Joseph Zoderer: Ich werde hier auf dem Hof in Terenten feiern – mit meiner Frau und mit meinem Hund.
Wie können wir uns Joseph Zoderer als 85-Jährigen vorstellen?
Manchmal muss ich ja auch lachen. Als ich jung war, dachte ich, ein 85-Jähriger ist einer, der eher kriecht als geht. Stattdessen stelle ich jetzt fest, dass ich mich heute wie ein Sechzigjähriger fühle – und zwar in jeder Hinsicht.
Wie leben Sie?
Im Herbst war ich in Bruneck, zunächst in der Mössmer-Villa, dann am Graben, wo ich meine Schlafkammer habe. Als dann zu Allerheiligen alle Bars geschlossen haben, bin ich hinauf nach Terenten. Hier fehlt mir nichts, das Alleinsein macht mir keine Probleme. Ich habe einen Beruf, der aus dem Alleinsein schon fast eine Notwendigkeit macht. Und so wandere ich hier durch Wiesen und Wälder – und bin recht glücklich.
Fit durch Wandern also?
Ja, ich gehe viel mit meinem Hund, das hält ihn fit, aber vor allem mich. Er ist ein verspielter Schäferhund, und er liebt es, wenn ich ihm das Steckele werfe. Ich stehe zwischen fünf und sechs in der Früh auf, höre klassische Musik, dann frühstücke ich mit Sandra, meiner Frau. Daraufhin höre ich etwa eine Stunde lang Ö1, dann machen wir zusammen den Vormittagsspaziergang – und dann setze ich mich an meinen Schreibtisch. Das Ganze wiederholen wir am Nachmittag. Ich bin also voll drin in der Lebensfreude – vorausgesetzt, ich kann schreiben. Denn wenn ich zwei Tage nicht schreiben kann, werde ich ungemütlich. Das war immer schon so.

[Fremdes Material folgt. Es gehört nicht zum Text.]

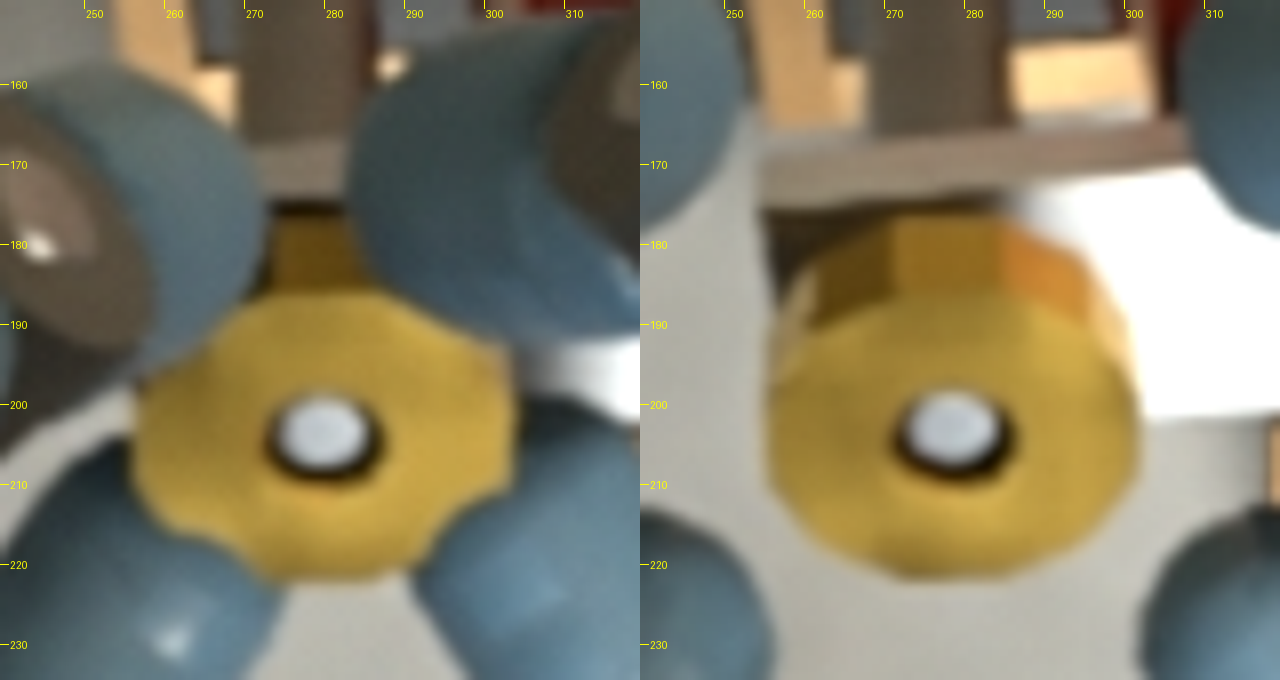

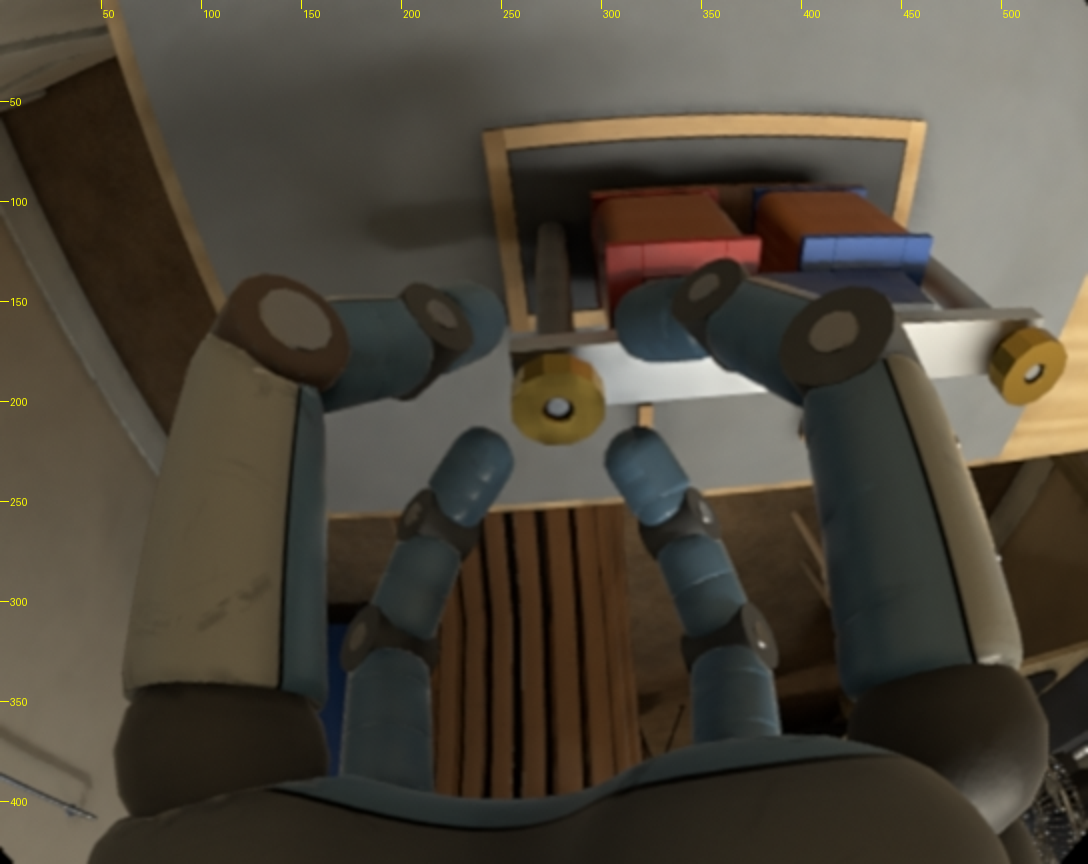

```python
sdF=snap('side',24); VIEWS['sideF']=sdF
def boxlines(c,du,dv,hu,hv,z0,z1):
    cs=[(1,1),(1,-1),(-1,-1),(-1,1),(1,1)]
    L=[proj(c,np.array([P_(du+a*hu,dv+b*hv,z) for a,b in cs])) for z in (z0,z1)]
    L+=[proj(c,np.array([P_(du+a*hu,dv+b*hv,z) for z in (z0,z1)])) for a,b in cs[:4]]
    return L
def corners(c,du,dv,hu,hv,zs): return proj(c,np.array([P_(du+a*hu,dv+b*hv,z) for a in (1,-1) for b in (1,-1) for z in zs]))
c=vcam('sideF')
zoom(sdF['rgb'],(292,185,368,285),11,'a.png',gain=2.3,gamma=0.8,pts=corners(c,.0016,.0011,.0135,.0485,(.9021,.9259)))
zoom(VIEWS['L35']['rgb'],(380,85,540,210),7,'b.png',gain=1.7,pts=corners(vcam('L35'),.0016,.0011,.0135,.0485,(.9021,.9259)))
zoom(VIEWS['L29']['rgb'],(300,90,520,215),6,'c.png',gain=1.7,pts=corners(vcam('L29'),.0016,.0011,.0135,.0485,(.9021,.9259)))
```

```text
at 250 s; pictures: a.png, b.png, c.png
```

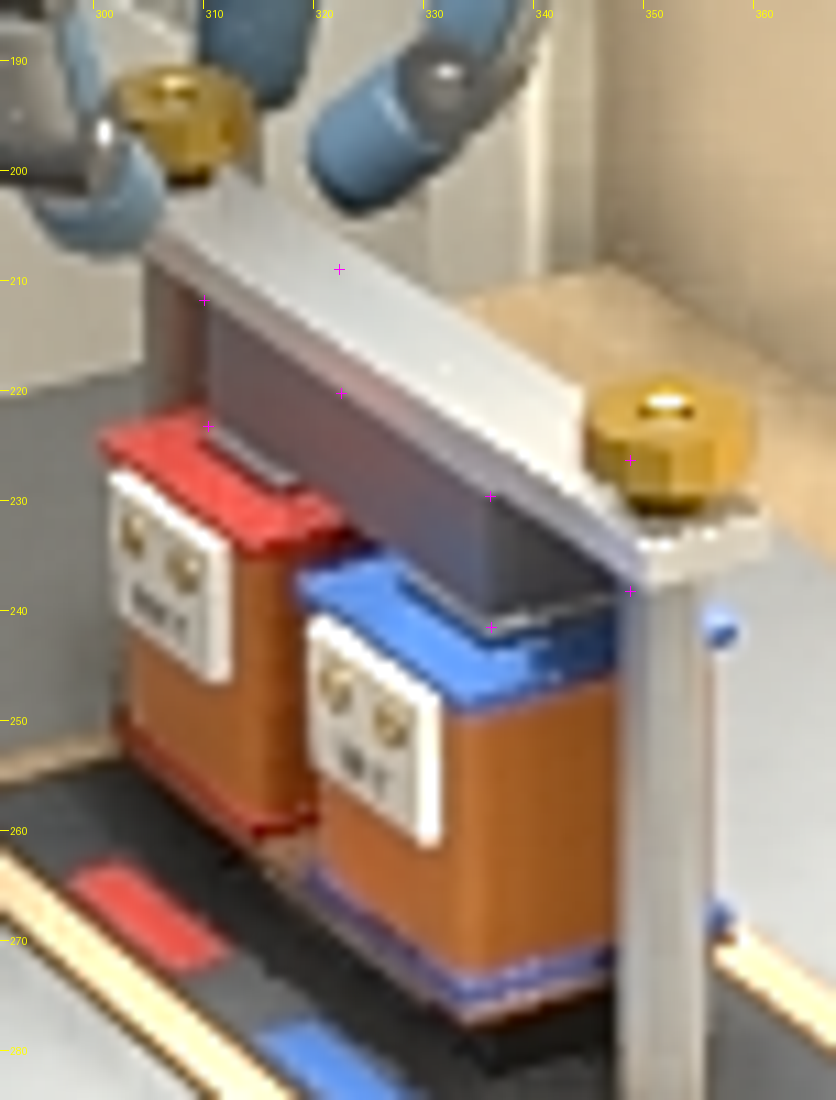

Sie sind also wieder zurück zu Ihrer Frau Sandra Morello auf den Hof in Terenten?
Eigentlich war ich nie weg. Liebe ist in meinen Augen ein anderes Wort für Leben. Ob König oder Knecht, jeder möchte geliebt werden – und möglichst viel Zeit in einer Liebesbeziehung verbringen. Als Künstler ist man ja in einer begnadeten Situation. Ganz anders mein Bruder Hans, er wurde über 87 Jahre alt, aber da seine Frau schon früh gestorben ist, hat er zuletzt geradezu geschrien vor lauter Einsamkeit.
Die Beziehung zwischen Ihnen und ihrer Frau war lange Zeit sehr konfliktreich.

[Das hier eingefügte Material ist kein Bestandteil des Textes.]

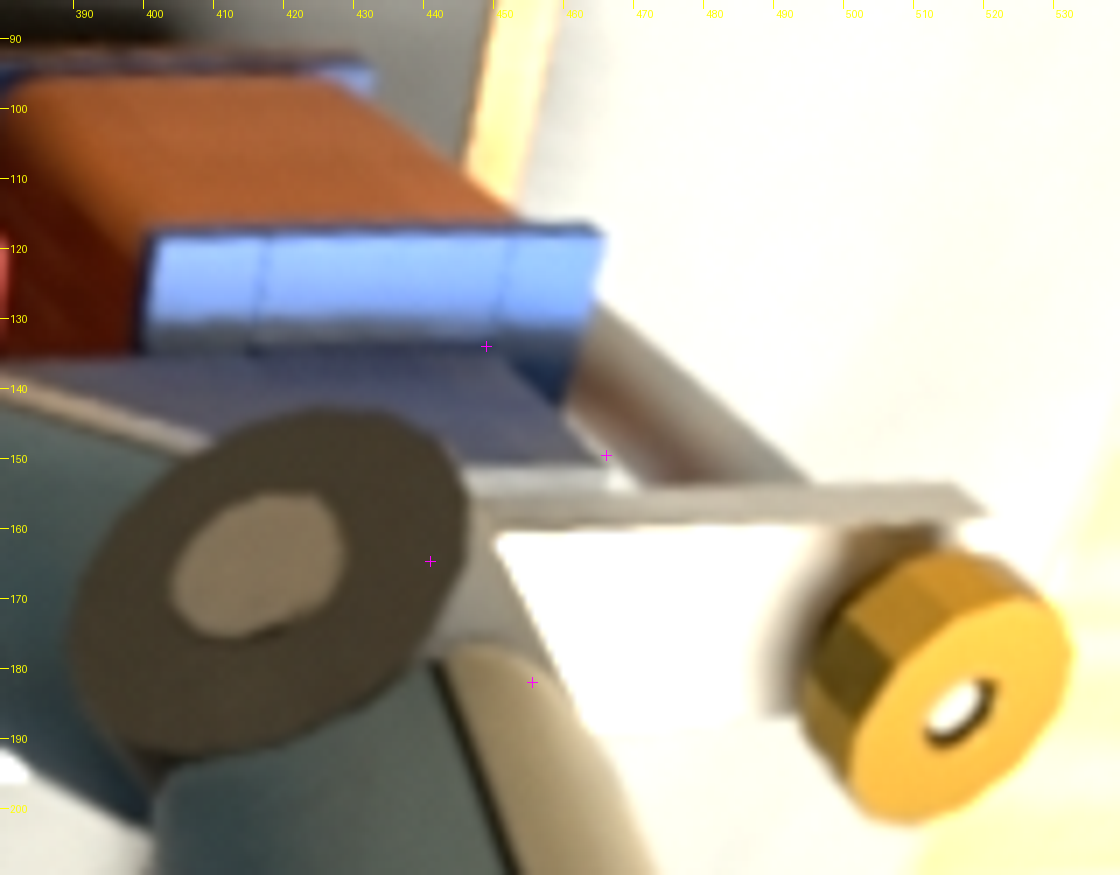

Aber wir waren nie ganz getrennt. Ich habe immer meinen Ehering getragen und jeden Tag mindestens einmal mit ihr telefoniert. Ich habe weder sie noch meine Tochter allein lassen wollen, sondern wollte in der Nähe sein, falls etwas fehlen sollte. Und so konnten wir eine sehr nahe Freundschaft aufrechterhalten. Ich frage: Wer befindet sich nach so vielen Jahrzehnten noch in einer Verliebtheitsphase mit seiner verheirateten Frau? Im Lauf der Zeit entwickelt sich eine Treue ganz anderer Art. Sandra ist der Mensch, mit dem ich am meisten Gedanken und Gefühle teile. Andererseits ...
Andererseits?
Schauen Sie doch! Schriftsteller und Künstler haben nie nur eine Frau, sondern Dutzende von Frauen. Für mich war das Leben immer ein Abenteuer. Das Wesen Frau war in meinem Leben immer präsent und etwas sehr Positives. Es war immer irgendwie zwischen Liebe und Abschied. Insofern könnte ich mein Leben definieren als einen Rosenkranz der Abschiede.

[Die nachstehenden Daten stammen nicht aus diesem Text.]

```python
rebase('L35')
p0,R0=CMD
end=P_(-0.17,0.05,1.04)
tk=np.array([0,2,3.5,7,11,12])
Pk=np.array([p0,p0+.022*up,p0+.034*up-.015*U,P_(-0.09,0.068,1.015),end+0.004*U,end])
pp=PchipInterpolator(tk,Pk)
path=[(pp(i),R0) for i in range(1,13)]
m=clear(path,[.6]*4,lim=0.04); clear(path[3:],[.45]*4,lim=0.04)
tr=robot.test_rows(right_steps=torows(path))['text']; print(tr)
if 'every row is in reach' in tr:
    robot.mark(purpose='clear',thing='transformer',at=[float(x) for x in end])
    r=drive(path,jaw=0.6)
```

Ihre Frau muss sehr tolerant sein.
Ja natürlich. Sie ist Akademikerin, sie kommt aus einer hochbürgerlichen Familie. Sie kennt sich aus – in der Weltliteratur und in der Wirklichkeit. Wir standen uns politisch immer sehr nahe. In zwei Jahren feiern wir die Goldene oder wie man das nennt, wenn man 50 Jahre lang verheiratet ist.
Haben Sie Angst vor dem Sterben?
Nein, nie. Ich bin mit vier Jahren mit meiner Familie nach Graz ausgewandert – als Optanten kurz vor dem Zweiten Weltkrieg. Dort wurden wir nachts von Sirenen geweckt, ich habe gesehen, wie Leute von Bomben zerfetzt worden sind. So etwas prägt. Nach dem Krieg bin ich nachts oft auf den Friedhof gegangen. Ich wollte herausfinden, ob die Toten mit mir reden.
Covid lässt Sie also kalt?
Aufpassen tu ich schon. Und ich bin auch stark dafür, dass die Leute aufpassen. Andererseits weiß ich, dass mir hier in dieser Abgeschiedenheit nichts passieren kann. Ich wollte mich ja testen lassen. Aber dann hat mir meine Tochter Brenda davon abgeraten: Bleib zuhause, hat sie gesagt, es genügt, wenn Sandra sich testen lässt. Wenn jemand ins Dorf zum Einkaufen geht, dann ist sie das. Also wenn Sandra negativ ist, dann fehlt mir auch nichts.
Sie haben gesagt, Sie setzen sich jeden Tag an den Schreibtisch.
Weil ich mir nicht vorstellen kann, nichts mehr zu schreiben. Ich wüsste zwar nicht, was ich noch unbedingt hinzufügen müsste zu all dem, was ich in meinem Leben schon niedergeschrieben habe. An den Wänden der Mössmer-Villa hängen zwei noch unfertige Romane. Da liegen überall Zettel herum. Für nächstes Jahr habe ich mit Haymon einen Lyriktitel vereinbart. Ich schreibe jeden Tag das eine oder andere lyrische Werkl.
Trotzdem, es ist etwas still geworden um Zoderer.
Also bitte! Das ist Südtirol! Ich bin nicht einer, der die Zeitungen anruft.
Die Zeitungen müssten Sie anrufen?
Tun sie aber nicht oder höchst selten. Als „Die Walsche“ in diesem Frühjahr von der italienischen Unesco-Kommission auf die Liste des literarischen Welterbes gesetzt worden ist, da hat mich keine ff angerufen. Das scheint hier in Südtirol nicht zu interessieren. Ich habe schon damit gerechnet, dass die ff mich nicht einmal zum Fünfundachtzigsten anruft.
Stattdessen ...
Sie sagen, es sei still um mich geworden. Da frage ich Sie: Welcher andere Schriftsteller in meinem Alter bringt einen Roman wie den „Irrtum des Glücks“ heraus? Das Brennerarchiv und die Universität Innsbruck bringen noch heuer ein Zoderer-Handbuch heraus. Handbücher gibt es nur von Größen wie Peter Handke und so! Ich möchte gar nicht wissen, wie wenige Südtiroler den „Schmerz der Gewöhnung“ gelesen haben – meinen wichtigsten Roman. Was kann ich dafür, wenn ihr mich nicht liest?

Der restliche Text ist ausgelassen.